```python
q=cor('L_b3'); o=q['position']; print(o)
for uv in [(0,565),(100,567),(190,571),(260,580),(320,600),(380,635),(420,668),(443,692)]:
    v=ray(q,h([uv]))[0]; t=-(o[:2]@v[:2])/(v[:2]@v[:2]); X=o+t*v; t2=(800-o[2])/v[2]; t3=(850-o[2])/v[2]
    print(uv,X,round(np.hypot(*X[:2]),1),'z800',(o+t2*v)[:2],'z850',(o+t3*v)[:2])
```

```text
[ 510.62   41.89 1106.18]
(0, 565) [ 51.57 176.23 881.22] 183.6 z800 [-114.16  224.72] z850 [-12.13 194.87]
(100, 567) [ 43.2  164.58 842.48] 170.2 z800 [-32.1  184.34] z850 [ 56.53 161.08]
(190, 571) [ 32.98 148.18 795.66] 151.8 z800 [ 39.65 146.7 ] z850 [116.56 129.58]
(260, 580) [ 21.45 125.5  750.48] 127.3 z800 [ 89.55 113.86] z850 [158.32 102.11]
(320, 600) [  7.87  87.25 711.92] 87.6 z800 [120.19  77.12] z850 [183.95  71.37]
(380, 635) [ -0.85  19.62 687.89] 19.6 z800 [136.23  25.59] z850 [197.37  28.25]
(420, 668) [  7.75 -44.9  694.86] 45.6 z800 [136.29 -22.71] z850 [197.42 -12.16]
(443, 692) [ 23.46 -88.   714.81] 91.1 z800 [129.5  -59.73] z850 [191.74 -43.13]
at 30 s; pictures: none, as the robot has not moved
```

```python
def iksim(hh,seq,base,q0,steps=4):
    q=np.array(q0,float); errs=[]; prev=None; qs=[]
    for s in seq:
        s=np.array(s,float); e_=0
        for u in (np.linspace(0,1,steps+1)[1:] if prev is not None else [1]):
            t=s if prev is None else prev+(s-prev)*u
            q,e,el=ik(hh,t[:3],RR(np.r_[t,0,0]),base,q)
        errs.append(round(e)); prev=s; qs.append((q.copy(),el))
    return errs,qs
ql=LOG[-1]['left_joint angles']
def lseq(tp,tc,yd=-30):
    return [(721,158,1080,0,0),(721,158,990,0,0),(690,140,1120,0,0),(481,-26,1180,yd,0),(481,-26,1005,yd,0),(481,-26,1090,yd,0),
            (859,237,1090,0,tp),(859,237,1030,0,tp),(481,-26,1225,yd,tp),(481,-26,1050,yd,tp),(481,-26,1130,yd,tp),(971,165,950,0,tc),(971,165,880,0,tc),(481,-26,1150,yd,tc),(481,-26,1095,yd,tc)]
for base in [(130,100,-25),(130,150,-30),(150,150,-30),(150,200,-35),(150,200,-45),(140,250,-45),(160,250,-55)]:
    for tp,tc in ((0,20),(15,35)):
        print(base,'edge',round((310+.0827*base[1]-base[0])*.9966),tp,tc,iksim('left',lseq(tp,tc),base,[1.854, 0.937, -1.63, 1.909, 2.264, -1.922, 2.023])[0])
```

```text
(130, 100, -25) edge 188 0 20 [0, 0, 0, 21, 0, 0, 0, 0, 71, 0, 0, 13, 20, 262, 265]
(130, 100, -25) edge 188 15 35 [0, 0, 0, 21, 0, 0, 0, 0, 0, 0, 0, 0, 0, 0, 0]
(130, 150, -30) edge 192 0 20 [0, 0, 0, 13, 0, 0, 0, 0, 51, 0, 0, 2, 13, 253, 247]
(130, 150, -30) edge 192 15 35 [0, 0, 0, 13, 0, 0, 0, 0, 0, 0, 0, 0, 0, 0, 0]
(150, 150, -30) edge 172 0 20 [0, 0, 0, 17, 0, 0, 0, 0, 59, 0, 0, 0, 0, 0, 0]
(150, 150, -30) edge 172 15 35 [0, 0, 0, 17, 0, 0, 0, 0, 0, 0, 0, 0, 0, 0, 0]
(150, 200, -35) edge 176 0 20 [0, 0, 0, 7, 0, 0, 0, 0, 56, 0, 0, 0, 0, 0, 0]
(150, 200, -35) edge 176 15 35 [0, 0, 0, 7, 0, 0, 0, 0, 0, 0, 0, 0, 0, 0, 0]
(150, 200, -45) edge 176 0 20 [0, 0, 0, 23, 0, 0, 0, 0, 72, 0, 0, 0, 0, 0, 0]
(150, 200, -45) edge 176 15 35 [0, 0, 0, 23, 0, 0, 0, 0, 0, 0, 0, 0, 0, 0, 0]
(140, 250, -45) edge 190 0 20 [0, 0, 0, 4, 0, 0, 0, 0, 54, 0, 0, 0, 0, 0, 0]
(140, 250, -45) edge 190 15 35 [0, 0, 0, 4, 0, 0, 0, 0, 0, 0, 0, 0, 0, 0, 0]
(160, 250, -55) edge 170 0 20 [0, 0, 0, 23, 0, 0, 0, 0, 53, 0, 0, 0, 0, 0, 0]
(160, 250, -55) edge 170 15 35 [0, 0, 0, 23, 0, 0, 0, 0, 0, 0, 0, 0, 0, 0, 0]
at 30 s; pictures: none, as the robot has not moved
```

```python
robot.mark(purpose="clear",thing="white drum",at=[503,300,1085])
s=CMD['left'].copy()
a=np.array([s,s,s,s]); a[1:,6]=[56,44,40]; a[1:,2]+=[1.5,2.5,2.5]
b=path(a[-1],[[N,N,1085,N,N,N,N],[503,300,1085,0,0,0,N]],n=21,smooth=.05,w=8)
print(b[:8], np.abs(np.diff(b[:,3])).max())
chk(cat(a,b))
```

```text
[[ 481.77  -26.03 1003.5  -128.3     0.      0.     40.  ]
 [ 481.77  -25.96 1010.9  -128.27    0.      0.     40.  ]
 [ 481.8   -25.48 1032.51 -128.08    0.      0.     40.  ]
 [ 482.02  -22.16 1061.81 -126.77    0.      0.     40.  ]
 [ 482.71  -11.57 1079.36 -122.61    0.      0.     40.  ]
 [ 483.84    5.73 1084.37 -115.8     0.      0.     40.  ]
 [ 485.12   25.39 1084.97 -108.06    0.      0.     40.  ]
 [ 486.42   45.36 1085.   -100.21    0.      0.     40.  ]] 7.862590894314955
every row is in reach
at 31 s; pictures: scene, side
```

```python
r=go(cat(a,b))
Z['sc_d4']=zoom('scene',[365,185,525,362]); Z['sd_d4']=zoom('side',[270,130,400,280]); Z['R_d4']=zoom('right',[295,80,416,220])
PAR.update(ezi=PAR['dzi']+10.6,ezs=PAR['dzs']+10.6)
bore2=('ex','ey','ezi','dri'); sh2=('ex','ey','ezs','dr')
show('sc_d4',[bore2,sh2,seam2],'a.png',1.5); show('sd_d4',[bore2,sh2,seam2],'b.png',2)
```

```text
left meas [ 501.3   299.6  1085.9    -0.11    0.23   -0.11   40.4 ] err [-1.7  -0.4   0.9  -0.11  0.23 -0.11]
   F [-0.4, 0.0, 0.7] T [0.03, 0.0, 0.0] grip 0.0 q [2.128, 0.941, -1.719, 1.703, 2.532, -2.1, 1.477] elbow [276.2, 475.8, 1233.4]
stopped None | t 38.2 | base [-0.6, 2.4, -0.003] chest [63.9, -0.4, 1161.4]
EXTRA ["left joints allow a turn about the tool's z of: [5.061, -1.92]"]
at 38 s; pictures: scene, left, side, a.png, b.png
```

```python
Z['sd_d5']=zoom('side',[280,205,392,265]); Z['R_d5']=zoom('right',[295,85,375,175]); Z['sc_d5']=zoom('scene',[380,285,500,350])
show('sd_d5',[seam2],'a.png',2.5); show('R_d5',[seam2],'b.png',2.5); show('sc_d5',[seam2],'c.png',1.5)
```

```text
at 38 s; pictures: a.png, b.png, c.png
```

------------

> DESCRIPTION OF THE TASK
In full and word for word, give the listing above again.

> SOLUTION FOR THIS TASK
```python
q=cor('L_b3'); o=q['position']; print(o)
for uv in [(0,565),(100,567),(190,571),(260,580),(320,600),(380,635),(420,668),(443,692)]:
    v=ray(q,h([uv]))[0]; t=-(o[:2]@v[:2])/(v[:2]@v[:2]); X=o+t*v; t2=(800-o[2])/v[2]; t3=(850-o[2])/v[2]
    print(uv,X,round(np.hypot(*X[:2]),1),'z800',(o+t2*v)[:2],'z850',(o+t3*v)[:2])
```

```text
[ 510.62   41.89 1106.18]
(0, 565) [ 51.57 176.23 881.22] 183.6 z800 [-114.16  224.72] z850 [-12.13 194.87]
(100, 567) [ 43.2  164.58 842.48] 170.2 z800 [-32.1  184.34] z850 [ 56.53 161.08]
(190, 571) [ 32.98 148.18 795.66] 151.8 z800 [ 39.65 146.7 ] z850 [116.56 129.58]
(260, 580) [ 21.45 125.5  750.48] 127.3 z800 [ 89.55 113.86] z850 [158.32 102.11]
(320, 600) [  7.87  87.25 711.92] 87.6 z800 [120.19  77.12] z850 [183.95  71.37]
(380, 635) [ -0.85  19.62 687.89] 19.6 z800 [136.23  25.59] z850 [197.37  28.25]
(420, 668) [  7.75 -44.9  694.86] 45.6 z800 [136.29 -22.71] z850 [197.42 -12.16]
(443, 692) [ 23.46 -88.   714.81] 91.1 z800 [129.5  -59.73] z850 [191.74 -43.13]
at 30 s; pictures: none, as the robot has not moved
```

```python
def iksim(hh,seq,base,q0,steps=4):
    q=np.array(q0,float); errs=[]; prev=None; qs=[]
    for s in seq:
        s=np.array(s,float); e_=0
        for u in (np.linspace(0,1,steps+1)[1:] if prev is not None else [1]):
            t=s if prev is None else prev+(s-prev)*u
            q,e,el=ik(hh,t[:3],RR(np.r_[t,0,0]),base,q)
        errs.append(round(e)); prev=s; qs.append((q.copy(),el))
    return errs,qs
ql=LOG[-1]['left_joint angles']
def lseq(tp,tc,yd=-30):
    return [(721,158,1080,0,0),(721,158,990,0,0),(690,140,1120,0,0),(481,-26,1180,yd,0),(481,-26,1005,yd,0),(481,-26,1090,yd,0),
            (859,237,1090,0,tp),(859,237,1030,0,tp),(481,-26,1225,yd,tp),(481,-26,1050,yd,tp),(481,-26,1130,yd,tp),(971,165,950,0,tc),(971,165,880,0,tc),(481,-26,1150,yd,tc),(481,-26,1095,yd,tc)]
for base in [(130,100,-25),(130,150,-30),(150,150,-30),(150,200,-35),(150,200,-45),(140,250,-45),(160,250,-55)]:
    for tp,tc in ((0,20),(15,35)):
        print(base,'edge',round((310+.0827*base[1]-base[0])*.9966),tp,tc,iksim('left',lseq(tp,tc),base,[1.854, 0.937, -1.63, 1.909, 2.264, -1.922, 2.023])[0])
```

```text
(130, 100, -25) edge 188 0 20 [0, 0, 0, 21, 0, 0, 0, 0, 71, 0, 0, 13, 20, 262, 265]
(130, 100, -25) edge 188 15 35 [0, 0, 0, 21, 0, 0, 0, 0, 0, 0, 0, 0, 0, 0, 0]
(130, 150, -30) edge 192 0 20 [0, 0, 0, 13, 0, 0, 0, 0, 51, 0, 0, 2, 13, 253, 247]
(130, 150, -30) edge 192 15 35 [0, 0, 0, 13, 0, 0, 0, 0, 0, 0, 0, 0, 0, 0, 0]
(150, 150, -30) edge 172 0 20 [0, 0, 0, 17, 0, 0, 0, 0, 59, 0, 0, 0, 0, 0, 0]
(150, 150, -30) edge 172 15 35 [0, 0, 0, 17, 0, 0, 0, 0, 0, 0, 0, 0, 0, 0, 0]
(150, 200, -35) edge 176 0 20 [0, 0, 0, 7, 0, 0, 0, 0, 56, 0, 0, 0, 0, 0, 0]
(150, 200, -35) edge 176 15 35 [0, 0, 0, 7, 0, 0, 0, 0, 0, 0, 0, 0, 0, 0, 0]
(150, 200, -45) edge 176 0 20 [0, 0, 0, 23, 0, 0, 0, 0, 72, 0, 0, 0, 0, 0, 0]
(150, 200, -45) edge 176 15 35 [0, 0, 0, 23, 0, 0, 0, 0, 0, 0, 0, 0, 0, 0, 0]
(140, 250, -45) edge 190 0 20 [0, 0, 0, 4, 0, 0, 0, 0, 54, 0, 0, 0, 0, 0, 0]
(140, 250, -45) edge 190 15 35 [0, 0, 0, 4, 0, 0, 0, 0, 0, 0, 0, 0, 0, 0, 0]
(160, 250, -55) edge 170 0 20 [0, 0, 0, 23, 0, 0, 0, 0, 53, 0, 0, 0, 0, 0, 0]
(160, 250, -55) edge 170 15 35 [0, 0, 0, 23, 0, 0, 0, 0, 0, 0, 0, 0, 0, 0, 0]
at 30 s; pictures: none, as the robot has not moved
```

```python
robot.mark(purpose="clear",thing="white drum",at=[503,300,1085])
s=CMD['left'].copy()
a=np.array([s,s,s,s]); a[1:,6]=[56,44,40]; a[1:,2]+=[1.5,2.5,2.5]
b=path(a[-1],[[N,N,1085,N,N,N,N],[503,300,1085,0,0,0,N]],n=21,smooth=.05,w=8)
print(b[:8], np.abs(np.diff(b[:,3])).max())
chk(cat(a,b))
```

```text
[[ 481.77  -26.03 1003.5  -128.3     0.      0.     40.  ]
 [ 481.77  -25.96 1010.9  -128.27    0.      0.     40.  ]
 [ 481.8   -25.48 1032.51 -128.08    0.      0.     40.  ]
 [ 482.02  -22.16 1061.81 -126.77    0.      0.     40.  ]
 [ 482.71  -11.57 1079.36 -122.61    0.      0.     40.  ]
 [ 483.84    5.73 1084.37 -115.8     0.      0.     40.  ]
 [ 485.12   25.39 1084.97 -108.06    0.      0.     40.  ]
 [ 486.42   45.36 1085.   -100.21    0.      0.     40.  ]] 7.862590894314955
every row is in reach
at 31 s; pictures: scene, side
```

```python
r=go(cat(a,b))
Z['sc_d4']=zoom('scene',[365,185,525,362]); Z['sd_d4']=zoom('side',[270,130,400,280]); Z['R_d4']=zoom('right',[295,80,416,220])
PAR.update(ezi=PAR['dzi']+10.6,ezs=PAR['dzs']+10.6)
bore2=('ex','ey','ezi','dri'); sh2=('ex','ey','ezs','dr')
show('sc_d4',[bore2,sh2,seam2],'a.png',1.5); show('sd_d4',[bore2,sh2,seam2],'b.png',2)
```

```text
left meas [ 501.3   299.6  1085.9    -0.11    0.23   -0.11   40.4 ] err [-1.7  -0.4   0.9  -0.11  0.23 -0.11]
   F [-0.4, 0.0, 0.7] T [0.03, 0.0, 0.0] grip 0.0 q [2.128, 0.941, -1.719, 1.703, 2.532, -2.1, 1.477] elbow [276.2, 475.8, 1233.4]
stopped None | t 38.2 | base [-0.6, 2.4, -0.003] chest [63.9, -0.4, 1161.4]
EXTRA ["left joints allow a turn about the tool's z of: [5.061, -1.92]"]
at 38 s; pictures: scene, left, side, a.png, b.png
```

```python
Z['sd_d5']=zoom('side',[280,205,392,265]); Z['R_d5']=zoom('right',[295,85,375,175]); Z['sc_d5']=zoom('scene',[380,285,500,350])
show('sd_d5',[seam2],'a.png',2.5); show('R_d5',[seam2],'b.png',2.5); show('sc_d5',[seam2],'c.png',1.5)
```

```text
at 38 s; pictures: a.png, b.png, c.png
```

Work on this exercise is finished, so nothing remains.